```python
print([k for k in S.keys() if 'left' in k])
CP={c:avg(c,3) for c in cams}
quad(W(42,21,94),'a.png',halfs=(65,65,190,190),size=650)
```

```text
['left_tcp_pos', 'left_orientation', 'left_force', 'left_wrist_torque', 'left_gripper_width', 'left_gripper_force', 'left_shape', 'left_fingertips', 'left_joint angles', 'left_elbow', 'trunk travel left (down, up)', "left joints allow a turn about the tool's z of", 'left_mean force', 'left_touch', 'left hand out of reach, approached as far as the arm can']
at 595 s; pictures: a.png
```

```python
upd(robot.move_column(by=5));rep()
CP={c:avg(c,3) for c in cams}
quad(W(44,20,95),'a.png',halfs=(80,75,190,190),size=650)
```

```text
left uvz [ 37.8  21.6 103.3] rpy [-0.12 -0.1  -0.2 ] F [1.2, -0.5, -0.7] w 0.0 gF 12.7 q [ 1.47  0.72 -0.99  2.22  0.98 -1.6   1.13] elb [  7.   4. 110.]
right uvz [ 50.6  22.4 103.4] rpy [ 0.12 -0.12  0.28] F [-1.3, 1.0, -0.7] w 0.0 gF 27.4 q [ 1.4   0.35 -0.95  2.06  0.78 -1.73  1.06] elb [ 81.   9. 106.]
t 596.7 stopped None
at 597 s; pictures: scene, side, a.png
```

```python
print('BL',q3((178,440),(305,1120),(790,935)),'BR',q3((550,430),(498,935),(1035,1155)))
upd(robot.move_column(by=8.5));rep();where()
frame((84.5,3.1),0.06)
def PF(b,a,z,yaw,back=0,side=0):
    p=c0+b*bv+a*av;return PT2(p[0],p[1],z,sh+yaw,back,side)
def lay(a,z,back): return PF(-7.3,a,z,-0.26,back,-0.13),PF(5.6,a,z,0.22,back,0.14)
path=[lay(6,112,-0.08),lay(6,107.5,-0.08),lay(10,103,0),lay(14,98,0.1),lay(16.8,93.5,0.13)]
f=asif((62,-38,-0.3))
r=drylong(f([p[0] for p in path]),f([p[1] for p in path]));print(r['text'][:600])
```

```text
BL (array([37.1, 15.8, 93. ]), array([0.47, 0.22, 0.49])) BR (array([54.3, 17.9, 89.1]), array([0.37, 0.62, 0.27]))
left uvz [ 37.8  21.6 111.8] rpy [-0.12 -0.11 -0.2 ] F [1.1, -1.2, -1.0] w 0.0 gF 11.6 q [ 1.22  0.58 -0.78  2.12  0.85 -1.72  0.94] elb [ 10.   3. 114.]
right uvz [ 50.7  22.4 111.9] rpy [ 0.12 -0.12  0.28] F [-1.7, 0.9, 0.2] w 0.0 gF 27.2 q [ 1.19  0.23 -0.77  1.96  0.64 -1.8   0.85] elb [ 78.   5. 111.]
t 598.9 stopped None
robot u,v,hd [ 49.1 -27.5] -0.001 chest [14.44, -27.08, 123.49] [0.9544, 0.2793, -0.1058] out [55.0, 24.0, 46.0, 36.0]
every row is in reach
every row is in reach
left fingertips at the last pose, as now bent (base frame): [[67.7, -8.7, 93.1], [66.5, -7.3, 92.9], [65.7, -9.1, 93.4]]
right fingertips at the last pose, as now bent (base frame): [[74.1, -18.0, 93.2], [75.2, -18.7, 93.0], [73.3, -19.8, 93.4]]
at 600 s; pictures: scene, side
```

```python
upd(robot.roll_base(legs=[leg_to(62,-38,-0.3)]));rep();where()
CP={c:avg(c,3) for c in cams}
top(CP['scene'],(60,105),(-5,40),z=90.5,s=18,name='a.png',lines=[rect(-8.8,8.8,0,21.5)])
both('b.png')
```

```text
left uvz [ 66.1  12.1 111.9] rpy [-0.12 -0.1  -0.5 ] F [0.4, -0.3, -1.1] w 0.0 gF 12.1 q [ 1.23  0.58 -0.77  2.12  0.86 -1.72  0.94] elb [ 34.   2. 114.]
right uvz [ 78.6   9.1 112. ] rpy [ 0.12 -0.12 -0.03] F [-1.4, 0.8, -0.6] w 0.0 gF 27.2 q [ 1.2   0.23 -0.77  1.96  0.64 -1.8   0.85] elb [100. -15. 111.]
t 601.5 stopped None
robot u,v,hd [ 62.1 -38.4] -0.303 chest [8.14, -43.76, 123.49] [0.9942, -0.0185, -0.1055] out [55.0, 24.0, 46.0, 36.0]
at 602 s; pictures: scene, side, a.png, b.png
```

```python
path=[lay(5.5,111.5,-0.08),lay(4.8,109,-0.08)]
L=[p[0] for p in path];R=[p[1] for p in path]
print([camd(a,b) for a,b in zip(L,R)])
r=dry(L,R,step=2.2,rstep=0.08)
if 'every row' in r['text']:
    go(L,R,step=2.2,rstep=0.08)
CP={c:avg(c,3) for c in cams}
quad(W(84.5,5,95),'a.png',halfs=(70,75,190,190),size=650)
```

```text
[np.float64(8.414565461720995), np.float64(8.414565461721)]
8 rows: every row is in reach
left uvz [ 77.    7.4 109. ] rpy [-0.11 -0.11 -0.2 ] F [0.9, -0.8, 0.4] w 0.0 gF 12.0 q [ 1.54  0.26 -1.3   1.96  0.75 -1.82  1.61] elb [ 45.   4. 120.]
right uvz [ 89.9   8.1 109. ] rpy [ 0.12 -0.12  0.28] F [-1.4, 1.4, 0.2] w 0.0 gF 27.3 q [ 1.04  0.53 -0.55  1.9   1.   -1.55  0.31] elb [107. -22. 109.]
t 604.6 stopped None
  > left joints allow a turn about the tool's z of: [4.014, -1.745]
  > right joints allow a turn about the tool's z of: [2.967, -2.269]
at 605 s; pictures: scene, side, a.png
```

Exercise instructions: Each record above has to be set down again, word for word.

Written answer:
```python
print([k for k in S.keys() if 'left' in k])
CP={c:avg(c,3) for c in cams}
quad(W(42,21,94),'a.png',halfs=(65,65,190,190),size=650)
```

```text
['left_tcp_pos', 'left_orientation', 'left_force', 'left_wrist_torque', 'left_gripper_width', 'left_gripper_force', 'left_shape', 'left_fingertips', 'left_joint angles', 'left_elbow', 'trunk travel left (down, up)', "left joints allow a turn about the tool's z of", 'left_mean force', 'left_touch', 'left hand out of reach, approached as far as the arm can']
at 595 s; pictures: a.png
```

```python
upd(robot.move_column(by=5));rep()
CP={c:avg(c,3) for c in cams}
quad(W(44,20,95),'a.png',halfs=(80,75,190,190),size=650)
```

```text
left uvz [ 37.8  21.6 103.3] rpy [-0.12 -0.1  -0.2 ] F [1.2, -0.5, -0.7] w 0.0 gF 12.7 q [ 1.47  0.72 -0.99  2.22  0.98 -1.6   1.13] elb [  7.   4. 110.]
right uvz [ 50.6  22.4 103.4] rpy [ 0.12 -0.12  0.28] F [-1.3, 1.0, -0.7] w 0.0 gF 27.4 q [ 1.4   0.35 -0.95  2.06  0.78 -1.73  1.06] elb [ 81.   9. 106.]
t 596.7 stopped None
at 597 s; pictures: scene, side, a.png
```

```python
print('BL',q3((178,440),(305,1120),(790,935)),'BR',q3((550,430),(498,935),(1035,1155)))
upd(robot.move_column(by=8.5));rep();where()
frame((84.5,3.1),0.06)
def PF(b,a,z,yaw,back=0,side=0):
    p=c0+b*bv+a*av;return PT2(p[0],p[1],z,sh+yaw,back,side)
def lay(a,z,back): return PF(-7.3,a,z,-0.26,back,-0.13),PF(5.6,a,z,0.22,back,0.14)
path=[lay(6,112,-0.08),lay(6,107.5,-0.08),lay(10,103,0),lay(14,98,0.1),lay(16.8,93.5,0.13)]
f=asif((62,-38,-0.3))
r=drylong(f([p[0] for p in path]),f([p[1] for p in path]));print(r['text'][:600])
```

```text
BL (array([37.1, 15.8, 93. ]), array([0.47, 0.22, 0.49])) BR (array([54.3, 17.9, 89.1]), array([0.37, 0.62, 0.27]))
left uvz [ 37.8  21.6 111.8] rpy [-0.12 -0.11 -0.2 ] F [1.1, -1.2, -1.0] w 0.0 gF 11.6 q [ 1.22  0.58 -0.78  2.12  0.85 -1.72  0.94] elb [ 10.   3. 114.]
right uvz [ 50.7  22.4 111.9] rpy [ 0.12 -0.12  0.28] F [-1.7, 0.9, 0.2] w 0.0 gF 27.2 q [ 1.19  0.23 -0.77  1.96  0.64 -1.8   0.85] elb [ 78.   5. 111.]
t 598.9 stopped None
robot u,v,hd [ 49.1 -27.5] -0.001 chest [14.44, -27.08, 123.49] [0.9544, 0.2793, -0.1058] out [55.0, 24.0, 46.0, 36.0]
every row is in reach
every row is in reach
left fingertips at the last pose, as now bent (base frame): [[67.7, -8.7, 93.1], [66.5, -7.3, 92.9], [65.7, -9.1, 93.4]]
right fingertips at the last pose, as now bent (base frame): [[74.1, -18.0, 93.2], [75.2, -18.7, 93.0], [73.3, -19.8, 93.4]]
at 600 s; pictures: scene, side
```

```python
upd(robot.roll_base(legs=[leg_to(62,-38,-0.3)]));rep();where()
CP={c:avg(c,3) for c in cams}
top(CP['scene'],(60,105),(-5,40),z=90.5,s=18,name='a.png',lines=[rect(-8.8,8.8,0,21.5)])
both('b.png')
```

```text
left uvz [ 66.1  12.1 111.9] rpy [-0.12 -0.1  -0.5 ] F [0.4, -0.3, -1.1] w 0.0 gF 12.1 q [ 1.23  0.58 -0.77  2.12  0.86 -1.72  0.94] elb [ 34.   2. 114.]
right uvz [ 78.6   9.1 112. ] rpy [ 0.12 -0.12 -0.03] F [-1.4, 0.8, -0.6] w 0.0 gF 27.2 q [ 1.2   0.23 -0.77  1.96  0.64 -1.8   0.85] elb [100. -15. 111.]
t 601.5 stopped None
robot u,v,hd [ 62.1 -38.4] -0.303 chest [8.14, -43.76, 123.49] [0.9942, -0.0185, -0.1055] out [55.0, 24.0, 46.0, 36.0]
at 602 s; pictures: scene, side, a.png, b.png
```

```python
path=[lay(5.5,111.5,-0.08),lay(4.8,109,-0.08)]
L=[p[0] for p in path];R=[p[1] for p in path]
print([camd(a,b) for a,b in zip(L,R)])
r=dry(L,R,step=2.2,rstep=0.08)
if 'every row' in r['text']:
    go(L,R,step=2.2,rstep=0.08)
CP={c:avg(c,3) for c in cams}
quad(W(84.5,5,95),'a.png',halfs=(70,75,190,190),size=650)
```

```text
[np.float64(8.414565461720995), np.float64(8.414565461721)]
8 rows: every row is in reach
left uvz [ 77.    7.4 109. ] rpy [-0.11 -0.11 -0.2 ] F [0.9, -0.8, 0.4] w 0.0 gF 12.0 q [ 1.54  0.26 -1.3   1.96  0.75 -1.82  1.61] elb [ 45.   4. 120.]
right uvz [ 89.9   8.1 109. ] rpy [ 0.12 -0.12  0.28] F [-1.4, 1.4, 0.2] w 0.0 gF 27.3 q [ 1.04  0.53 -0.55  1.9   1.   -1.55  0.31] elb [107. -22. 109.]
t 604.6 stopped None
  > left joints allow a turn about the tool's z of: [4.014, -1.745]
  > right joints allow a turn about the tool's z of: [2.967, -2.269]
at 605 s; pictures: scene, side, a.png
```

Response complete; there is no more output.